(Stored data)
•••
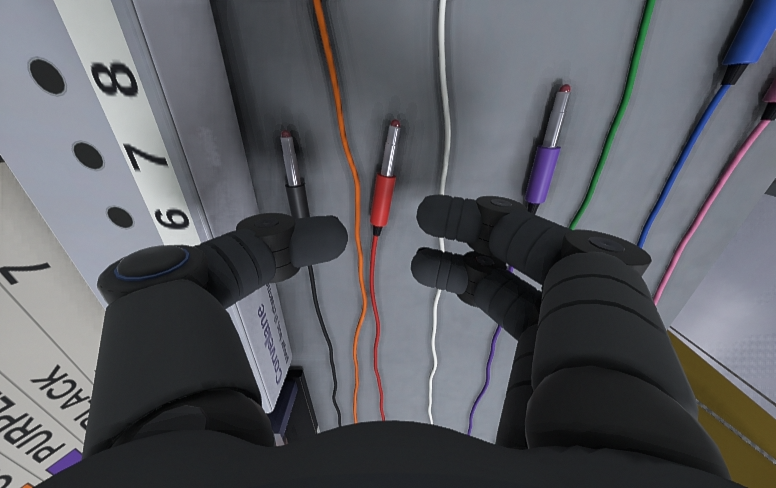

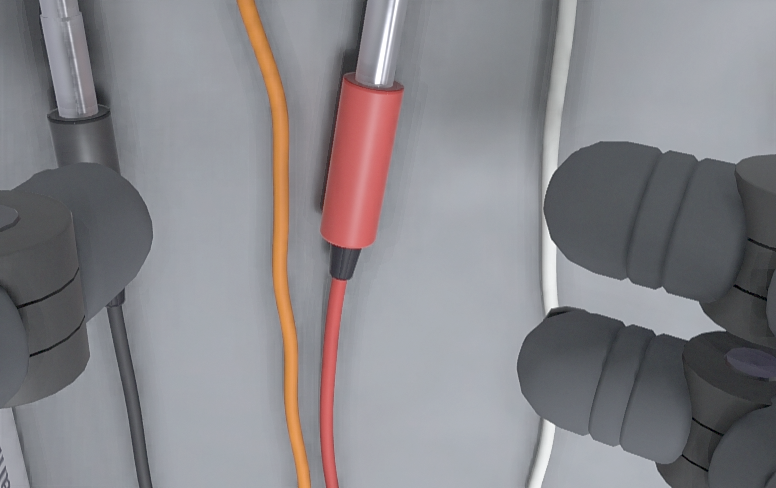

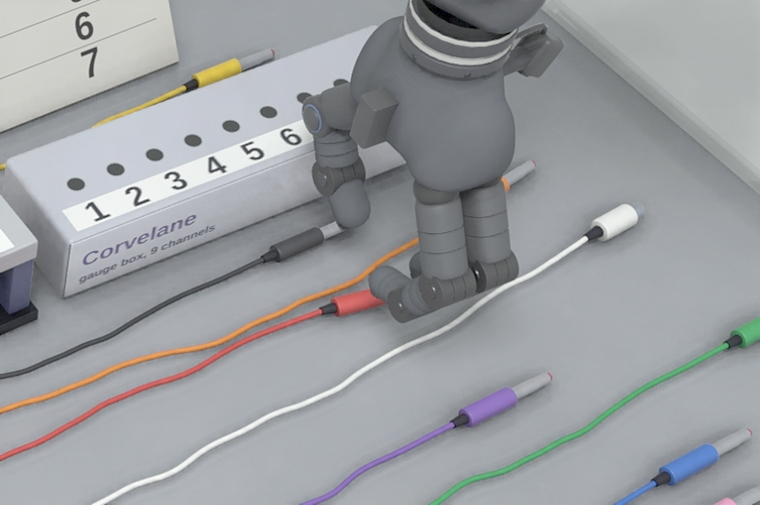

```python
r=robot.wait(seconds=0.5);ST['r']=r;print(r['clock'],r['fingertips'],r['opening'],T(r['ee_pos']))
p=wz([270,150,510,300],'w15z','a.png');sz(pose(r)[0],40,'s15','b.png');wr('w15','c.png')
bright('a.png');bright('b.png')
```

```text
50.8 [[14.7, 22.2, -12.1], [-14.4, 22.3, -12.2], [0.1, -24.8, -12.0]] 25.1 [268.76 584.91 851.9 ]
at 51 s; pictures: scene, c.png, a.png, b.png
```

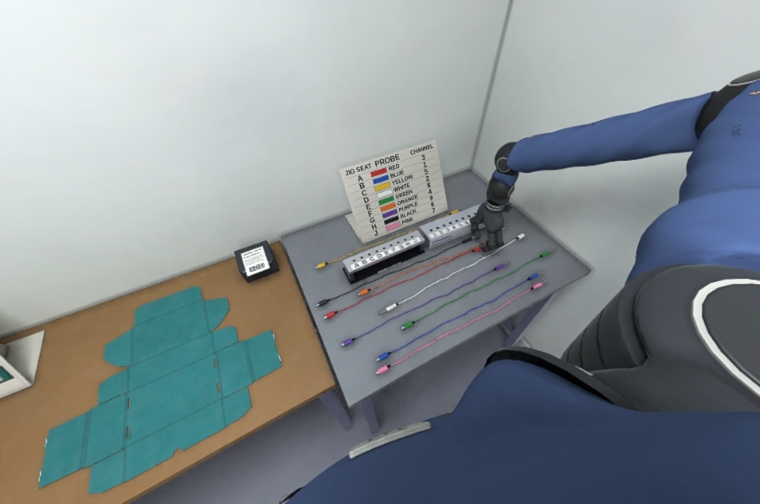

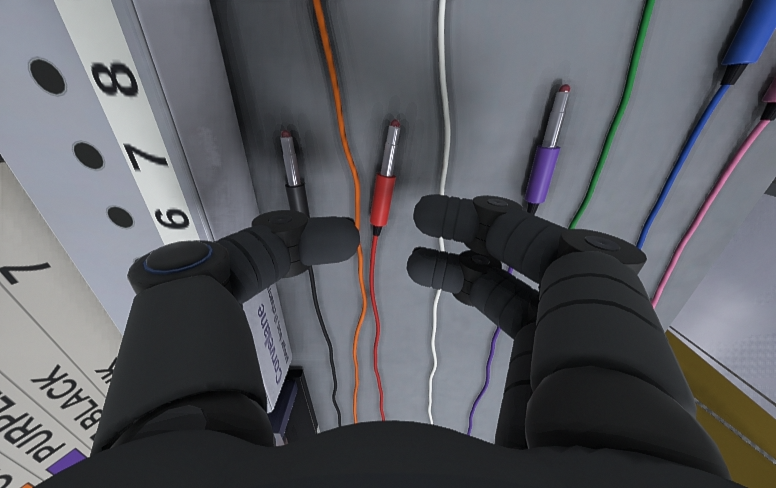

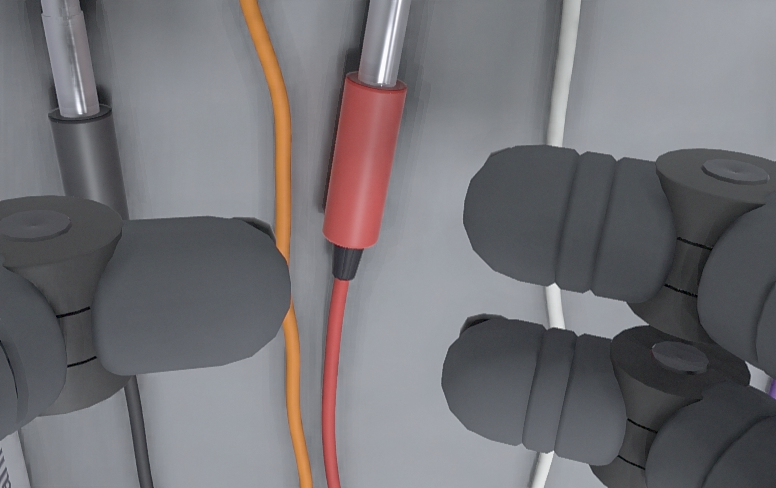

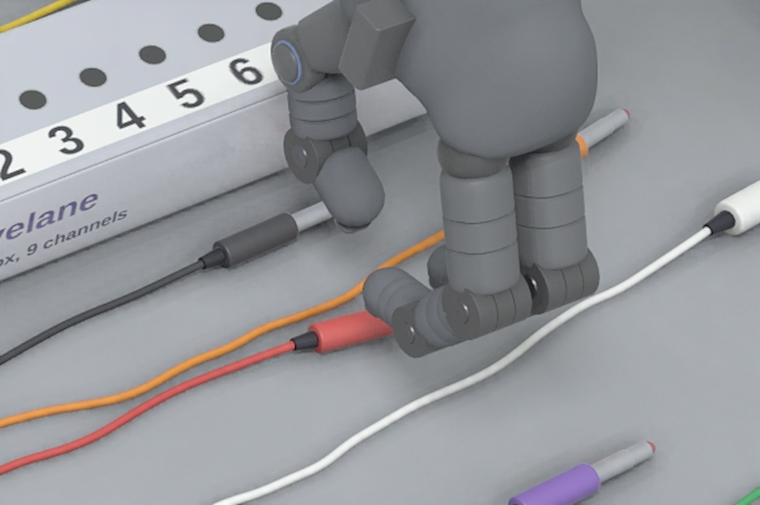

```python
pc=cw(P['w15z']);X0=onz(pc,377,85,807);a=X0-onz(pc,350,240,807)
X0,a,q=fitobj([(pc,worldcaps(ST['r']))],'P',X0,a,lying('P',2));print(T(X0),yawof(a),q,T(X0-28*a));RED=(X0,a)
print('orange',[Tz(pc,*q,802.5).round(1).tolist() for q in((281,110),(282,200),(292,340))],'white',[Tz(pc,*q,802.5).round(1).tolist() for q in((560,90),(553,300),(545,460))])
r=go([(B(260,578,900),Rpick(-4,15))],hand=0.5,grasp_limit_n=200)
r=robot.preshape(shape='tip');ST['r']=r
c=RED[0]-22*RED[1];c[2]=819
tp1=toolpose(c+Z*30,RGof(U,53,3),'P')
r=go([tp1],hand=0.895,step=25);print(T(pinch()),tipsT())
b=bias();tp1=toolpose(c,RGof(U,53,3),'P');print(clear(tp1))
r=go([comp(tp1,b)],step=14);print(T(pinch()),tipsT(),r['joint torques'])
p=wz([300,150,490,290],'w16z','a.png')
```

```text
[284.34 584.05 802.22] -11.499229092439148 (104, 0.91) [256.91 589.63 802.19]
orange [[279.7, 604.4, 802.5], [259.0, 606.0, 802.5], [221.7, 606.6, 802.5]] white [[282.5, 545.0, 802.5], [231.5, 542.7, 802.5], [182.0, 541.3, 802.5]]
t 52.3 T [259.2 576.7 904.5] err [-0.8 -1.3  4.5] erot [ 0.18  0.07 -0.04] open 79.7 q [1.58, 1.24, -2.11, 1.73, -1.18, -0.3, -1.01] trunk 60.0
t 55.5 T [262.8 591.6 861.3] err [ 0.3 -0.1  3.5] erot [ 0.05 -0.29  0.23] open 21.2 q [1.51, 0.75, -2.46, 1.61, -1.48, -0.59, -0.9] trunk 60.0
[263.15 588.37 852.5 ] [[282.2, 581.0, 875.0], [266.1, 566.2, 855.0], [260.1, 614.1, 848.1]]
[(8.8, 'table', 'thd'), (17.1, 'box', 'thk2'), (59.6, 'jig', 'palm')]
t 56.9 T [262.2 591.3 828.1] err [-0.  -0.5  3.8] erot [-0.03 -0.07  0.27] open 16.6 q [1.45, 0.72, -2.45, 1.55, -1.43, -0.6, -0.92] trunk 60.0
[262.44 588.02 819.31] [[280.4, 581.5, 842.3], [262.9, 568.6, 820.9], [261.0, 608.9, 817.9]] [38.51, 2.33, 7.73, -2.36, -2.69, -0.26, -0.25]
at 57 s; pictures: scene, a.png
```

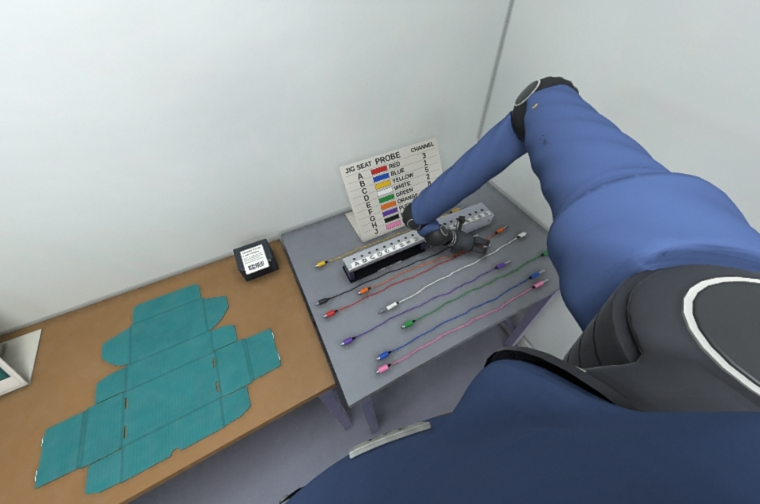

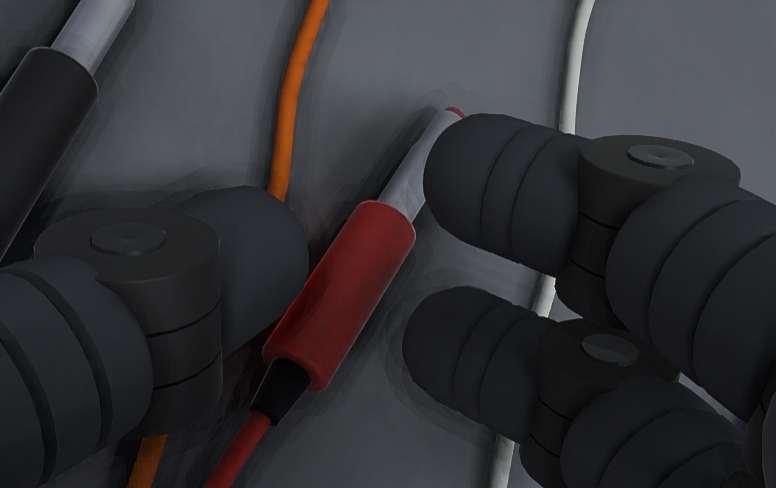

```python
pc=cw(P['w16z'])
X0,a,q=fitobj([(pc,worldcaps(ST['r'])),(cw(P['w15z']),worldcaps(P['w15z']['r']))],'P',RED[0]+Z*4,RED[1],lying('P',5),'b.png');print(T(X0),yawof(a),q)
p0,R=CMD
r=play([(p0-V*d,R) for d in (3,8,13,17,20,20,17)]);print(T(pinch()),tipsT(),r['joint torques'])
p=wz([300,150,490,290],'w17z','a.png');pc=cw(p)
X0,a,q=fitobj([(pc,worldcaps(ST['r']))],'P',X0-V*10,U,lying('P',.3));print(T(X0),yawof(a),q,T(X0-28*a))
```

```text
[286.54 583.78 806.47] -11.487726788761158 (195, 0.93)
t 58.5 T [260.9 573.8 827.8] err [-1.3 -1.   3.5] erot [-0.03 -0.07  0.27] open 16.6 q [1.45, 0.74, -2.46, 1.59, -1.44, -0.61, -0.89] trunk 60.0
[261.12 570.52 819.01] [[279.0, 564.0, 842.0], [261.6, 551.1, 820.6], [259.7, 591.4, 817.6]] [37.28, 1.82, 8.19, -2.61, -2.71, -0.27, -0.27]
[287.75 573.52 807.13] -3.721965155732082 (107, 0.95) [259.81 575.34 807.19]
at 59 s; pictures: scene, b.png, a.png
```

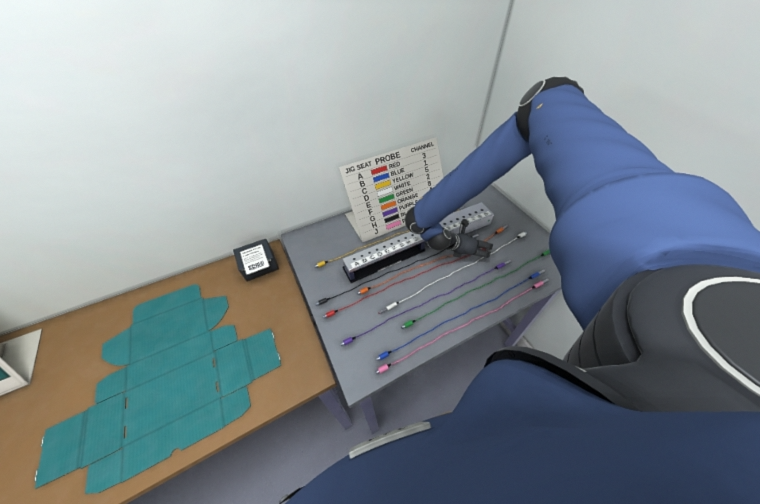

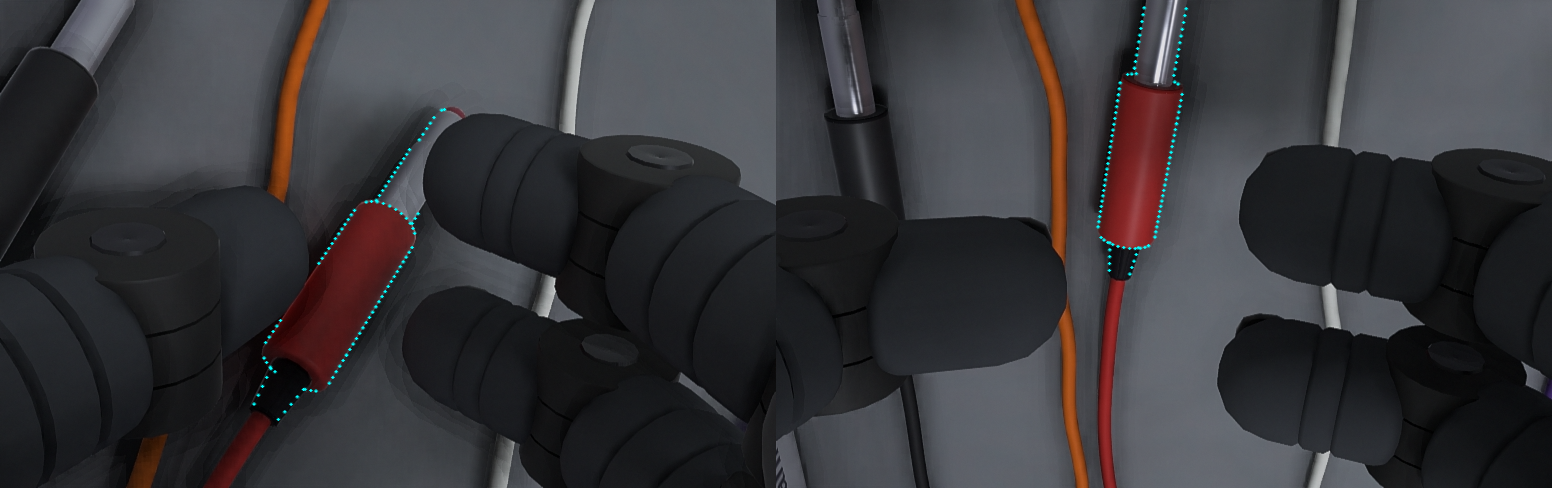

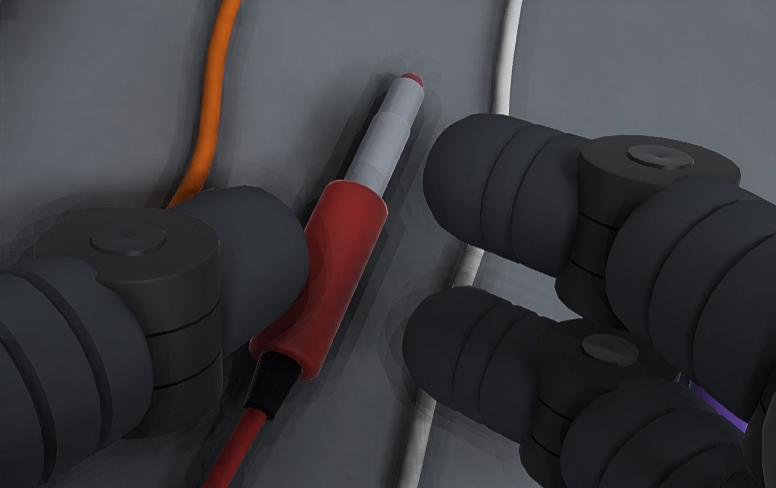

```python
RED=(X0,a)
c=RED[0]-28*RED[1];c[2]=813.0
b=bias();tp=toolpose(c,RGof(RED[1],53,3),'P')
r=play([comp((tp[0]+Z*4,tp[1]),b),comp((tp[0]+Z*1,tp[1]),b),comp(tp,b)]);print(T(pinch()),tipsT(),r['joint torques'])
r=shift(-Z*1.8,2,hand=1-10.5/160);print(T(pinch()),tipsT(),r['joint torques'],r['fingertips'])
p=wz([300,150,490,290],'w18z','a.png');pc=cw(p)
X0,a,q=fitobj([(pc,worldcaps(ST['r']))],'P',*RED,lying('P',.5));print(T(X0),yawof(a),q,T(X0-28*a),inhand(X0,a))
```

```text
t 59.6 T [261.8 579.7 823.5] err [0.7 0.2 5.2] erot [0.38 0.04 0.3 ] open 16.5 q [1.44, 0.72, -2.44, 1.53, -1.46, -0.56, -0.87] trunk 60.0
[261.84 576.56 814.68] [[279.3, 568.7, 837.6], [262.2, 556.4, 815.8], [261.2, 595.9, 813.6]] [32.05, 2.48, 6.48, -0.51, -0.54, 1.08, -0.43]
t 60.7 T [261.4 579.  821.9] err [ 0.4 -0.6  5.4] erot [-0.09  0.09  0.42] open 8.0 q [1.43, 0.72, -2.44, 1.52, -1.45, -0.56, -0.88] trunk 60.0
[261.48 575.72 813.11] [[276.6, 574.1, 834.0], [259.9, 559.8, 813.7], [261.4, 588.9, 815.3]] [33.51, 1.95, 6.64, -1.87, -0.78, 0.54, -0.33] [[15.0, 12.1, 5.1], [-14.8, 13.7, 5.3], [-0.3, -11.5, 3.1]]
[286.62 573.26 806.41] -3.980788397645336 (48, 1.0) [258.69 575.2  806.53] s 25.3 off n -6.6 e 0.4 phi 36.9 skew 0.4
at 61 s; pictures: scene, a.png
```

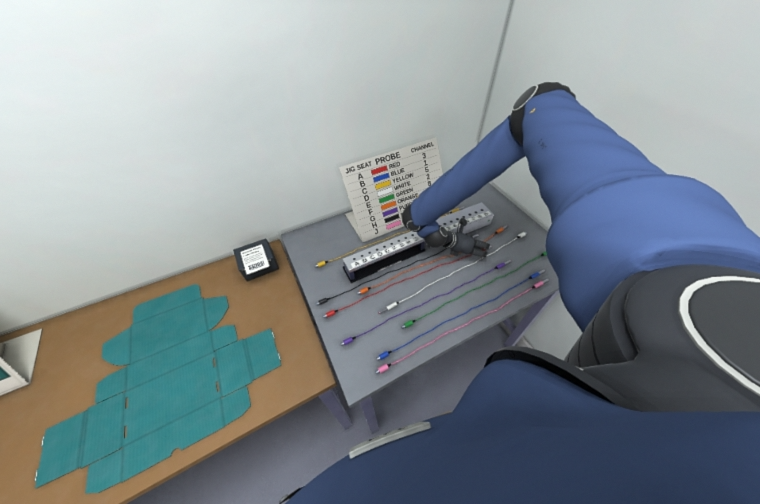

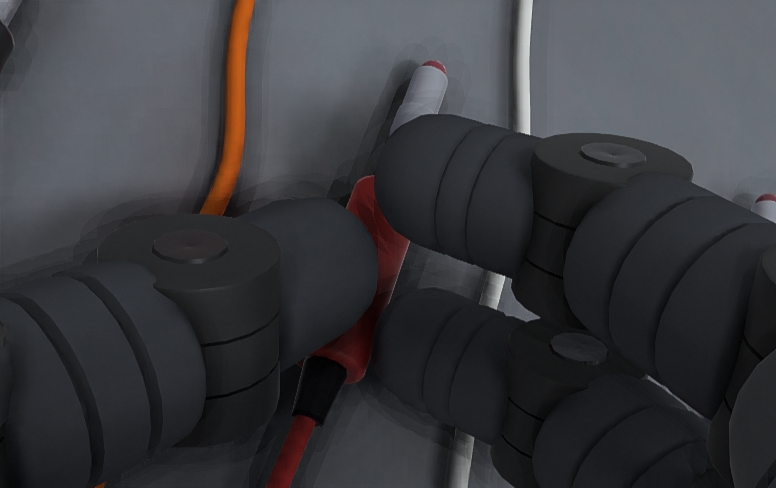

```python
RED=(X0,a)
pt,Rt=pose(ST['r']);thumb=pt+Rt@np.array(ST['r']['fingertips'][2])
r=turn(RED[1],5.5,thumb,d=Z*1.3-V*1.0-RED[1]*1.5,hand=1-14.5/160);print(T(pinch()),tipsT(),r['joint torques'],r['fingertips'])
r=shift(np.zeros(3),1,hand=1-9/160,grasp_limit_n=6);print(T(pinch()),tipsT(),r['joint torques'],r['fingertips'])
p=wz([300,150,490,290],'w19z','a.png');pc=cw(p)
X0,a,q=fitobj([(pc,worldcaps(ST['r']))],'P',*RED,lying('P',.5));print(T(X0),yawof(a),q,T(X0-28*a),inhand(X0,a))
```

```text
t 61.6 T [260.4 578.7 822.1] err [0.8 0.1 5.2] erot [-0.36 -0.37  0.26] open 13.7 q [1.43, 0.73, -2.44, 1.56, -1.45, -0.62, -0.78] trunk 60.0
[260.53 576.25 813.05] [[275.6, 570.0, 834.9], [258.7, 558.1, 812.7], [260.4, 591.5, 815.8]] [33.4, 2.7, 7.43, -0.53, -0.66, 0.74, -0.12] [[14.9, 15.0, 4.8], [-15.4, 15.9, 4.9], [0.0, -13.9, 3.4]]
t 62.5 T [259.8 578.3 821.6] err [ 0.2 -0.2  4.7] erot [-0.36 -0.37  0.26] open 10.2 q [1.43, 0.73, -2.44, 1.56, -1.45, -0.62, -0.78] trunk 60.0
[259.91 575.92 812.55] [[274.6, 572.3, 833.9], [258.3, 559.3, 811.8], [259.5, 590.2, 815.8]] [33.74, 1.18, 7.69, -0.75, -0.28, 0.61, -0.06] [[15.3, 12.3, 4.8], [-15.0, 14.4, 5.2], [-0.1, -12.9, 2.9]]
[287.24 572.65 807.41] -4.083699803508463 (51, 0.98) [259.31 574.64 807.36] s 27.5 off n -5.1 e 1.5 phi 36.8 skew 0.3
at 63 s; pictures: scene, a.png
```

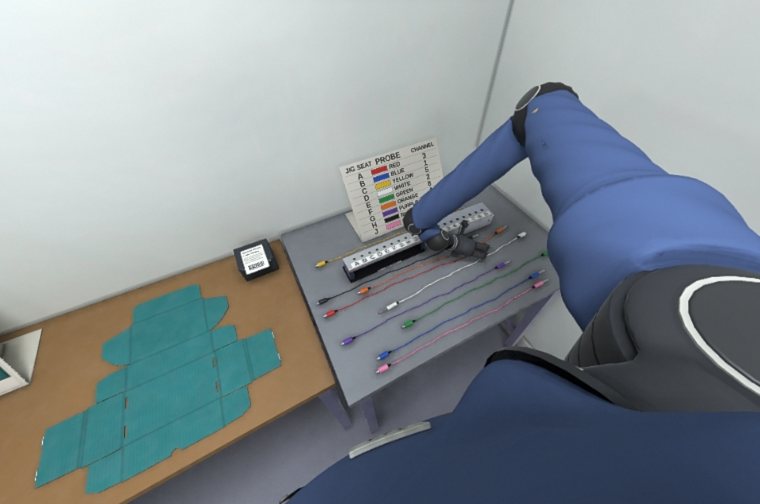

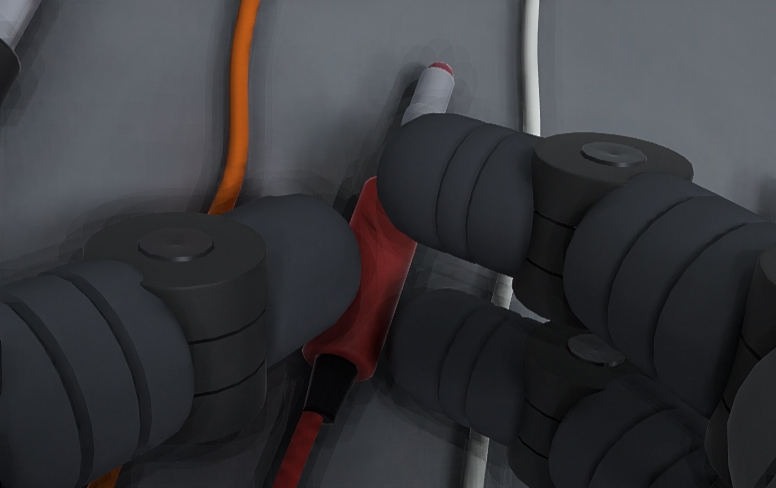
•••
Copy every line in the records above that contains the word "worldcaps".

X0,a,q=fitobj([(pc,worldcaps(ST['r']))],'P',X0,a,lying('P',2));print(T(X0),yawof(a),q,T(X0-28*a));RED=(X0,a)
X0,a,q=fitobj([(pc,worldcaps(ST['r'])),(cw(P['w15z']),worldcaps(P['w15z']['r']))],'P',RED[0]+Z*4,RED[1],lying('P',5),'b.png');print(T(X0),yawof(a),q)
X0,a,q=fitobj([(pc,worldcaps(ST['r']))],'P',X0-V*10,U,lying('P',.3));print(T(X0),yawof(a),q,T(X0-28*a))
X0,a,q=fitobj([(pc,worldcaps(ST['r']))],'P',*RED,lying('P',.5));print(T(X0),yawof(a),q,T(X0-28*a),inhand(X0,a))
X0,a,q=fitobj([(pc,worldcaps(ST['r']))],'P',*RED,lying('P',.5));print(T(X0),yawof(a),q,T(X0-28*a),inhand(X0,a))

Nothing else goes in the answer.